As we wondered at times whether we should take the easy out and drop this story on clergy sexual abuse, we were also heartened by what Paul wrote to the Ephesians: “Take no part in the unfruitful works of darkness, but instead expose them” (Ephesians 5:11). It’s shameful to have to do this, but actions exposed by the light become visible, and that’s how evildoers are pushed to change their lives. As commentator Matthew Henry wrote three centuries ago, it’s vital that evil acts “be made to appear in their proper colours to the sinners themselves, by the light of doctrine or of God’s word in your mouths, as faithful reprovers.”

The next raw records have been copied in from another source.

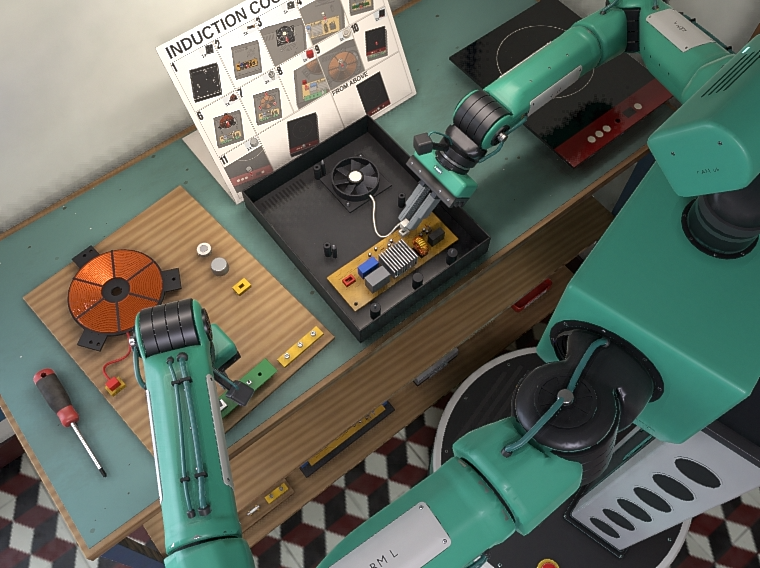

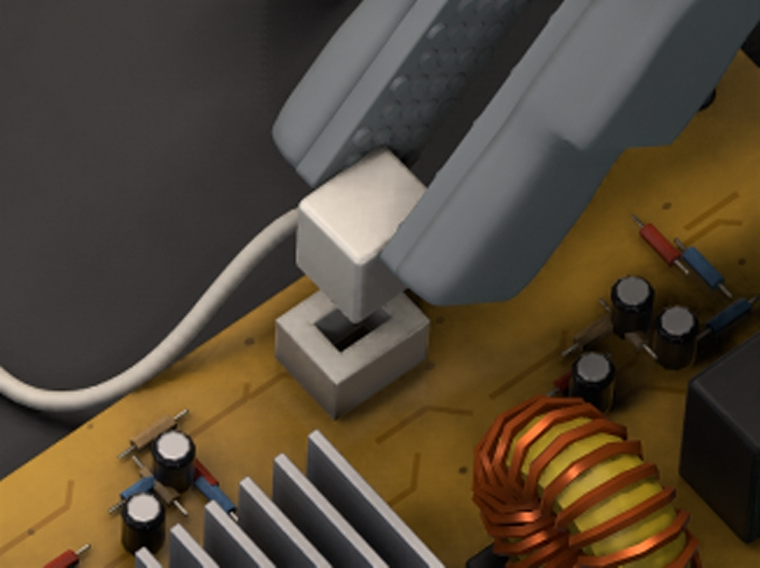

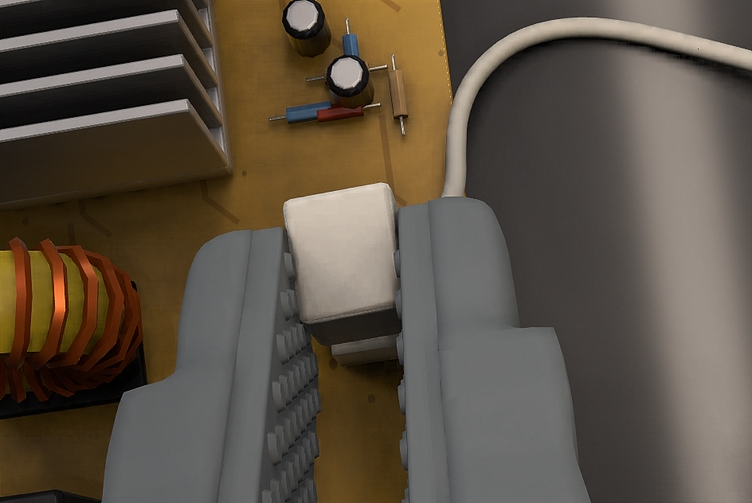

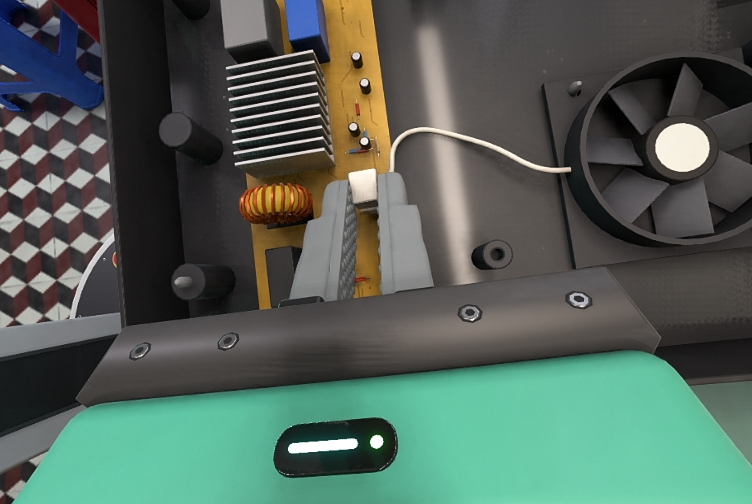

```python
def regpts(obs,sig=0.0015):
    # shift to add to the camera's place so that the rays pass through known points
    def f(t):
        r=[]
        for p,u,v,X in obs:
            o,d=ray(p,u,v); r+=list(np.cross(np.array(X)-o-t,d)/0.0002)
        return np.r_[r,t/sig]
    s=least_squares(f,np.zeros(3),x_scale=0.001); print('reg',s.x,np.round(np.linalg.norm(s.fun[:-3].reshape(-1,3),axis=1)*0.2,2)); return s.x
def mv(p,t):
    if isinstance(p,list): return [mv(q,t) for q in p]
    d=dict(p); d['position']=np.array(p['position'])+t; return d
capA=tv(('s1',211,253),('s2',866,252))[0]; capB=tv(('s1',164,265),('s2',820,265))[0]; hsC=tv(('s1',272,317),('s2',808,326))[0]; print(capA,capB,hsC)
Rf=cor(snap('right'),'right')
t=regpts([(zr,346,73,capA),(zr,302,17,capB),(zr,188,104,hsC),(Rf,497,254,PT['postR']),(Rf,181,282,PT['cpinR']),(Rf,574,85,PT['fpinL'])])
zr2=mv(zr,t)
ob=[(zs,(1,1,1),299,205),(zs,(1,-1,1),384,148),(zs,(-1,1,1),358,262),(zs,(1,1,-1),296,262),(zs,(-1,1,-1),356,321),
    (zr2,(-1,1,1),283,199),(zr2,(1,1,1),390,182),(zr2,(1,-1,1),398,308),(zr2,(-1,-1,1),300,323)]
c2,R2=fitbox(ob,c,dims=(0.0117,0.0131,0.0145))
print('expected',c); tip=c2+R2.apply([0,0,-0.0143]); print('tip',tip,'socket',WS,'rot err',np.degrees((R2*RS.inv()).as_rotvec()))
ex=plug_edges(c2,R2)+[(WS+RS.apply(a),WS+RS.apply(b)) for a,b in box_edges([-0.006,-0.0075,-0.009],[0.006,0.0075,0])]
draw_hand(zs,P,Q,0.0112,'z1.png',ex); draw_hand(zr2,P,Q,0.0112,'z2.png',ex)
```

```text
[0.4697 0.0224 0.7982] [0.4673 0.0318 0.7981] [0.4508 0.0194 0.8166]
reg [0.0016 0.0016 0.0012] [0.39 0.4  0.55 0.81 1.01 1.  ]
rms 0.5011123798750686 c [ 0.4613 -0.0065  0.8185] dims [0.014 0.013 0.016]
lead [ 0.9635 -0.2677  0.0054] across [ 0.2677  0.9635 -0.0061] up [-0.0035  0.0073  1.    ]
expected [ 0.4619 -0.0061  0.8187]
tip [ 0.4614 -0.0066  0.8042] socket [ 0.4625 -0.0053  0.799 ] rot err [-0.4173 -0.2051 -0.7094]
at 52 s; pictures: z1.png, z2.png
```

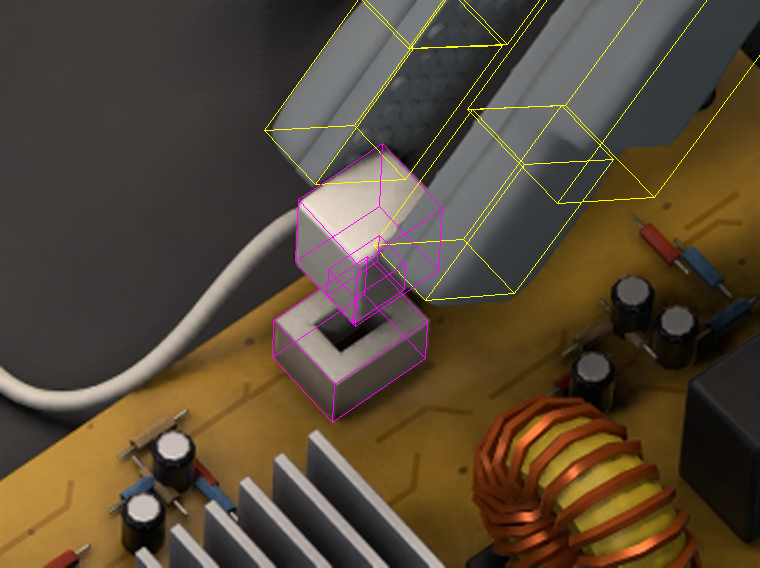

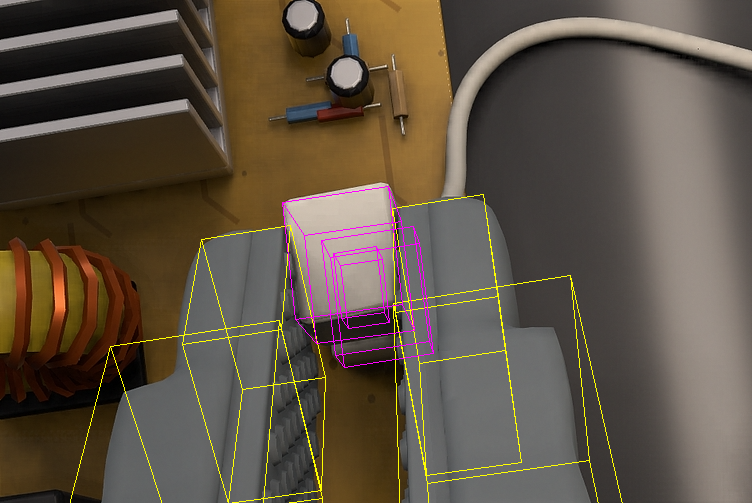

John Calvin’s point on Ephesians 5:11–12 is also good: Would evildoers “lay aside all shame, and give loose reins to their passions, if darkness did not give them courage, if they did not entertain the hope that what is hidden will pass unpunished? But do you, by reproving them, bring forward the light, that they may be ashamed of their own baseness. Such shame, arising from an acknowledgment of baseness, is the first step to repentance.”
So this is our message to anyone who thinks he can engage in clergy sexual abuse, or can cover it up: Don’t. If the thought of God watching doesn’t stop you, be aware that others may see. By bringing this question out into the open, we hope Christians will work toward establishing sexual-abuse policies in their own churches, and that church leaders will educate members about the problem and how to prevent it.
Finally, here are several paragraphs from what I wrote recently when WORLD’s reporting contributed to the demise of one Christian organization that had gone astray:
“How the mighty have fallen! Tell it not in Gath, publish it not in the streets of Ashkelon, lest the daughters of the Philistines rejoice.”
Some Seattle residents who despise Christianity are rejoicing now at the demise of the organization known as Mars Hill. But they don’t realize that a church is not a building and not an organization. It’s a group of saints who once were sinners and still do sinful things. We sin by using ministries for personal glory, or by lording it over others, or by idolizing others, but J.I. Packer’s three-word summary of the gospel is succinct and true: “God saves sinners.”
Those who rejoice don’t realize that because the church is made up of people, it doesn’t die when an organization dies. Some who suffered abuse will give up, but many Christians sing in church that we should “put no confidence in princes.” The Mars Hill saga is more proof that we should put our confidence in God alone. Or, as Earl Atnip, the uneducated but wise deacon who heard my first, weak confession of faith in 1976 told me, “People will always disappoint you. Christ never does.”
WORLD is a strange creature within the journalistic world. We’re a Christian publication but not a movement organ, so we publicly criticize Christian leaders and organizations when they haven’t responded to the private criticism that always follows abuses of authority. But we publish in the streets of Ashkelon while knowing that Christ came into the world to forgive all who put their faith in Him: That’s why we don’t have to cover up sin.
Within the limits of our resources, we will not leave it to the secular press to expose wrongdoing within the church. We will investigate problems within the redemptive hope that God turns weakness into strength.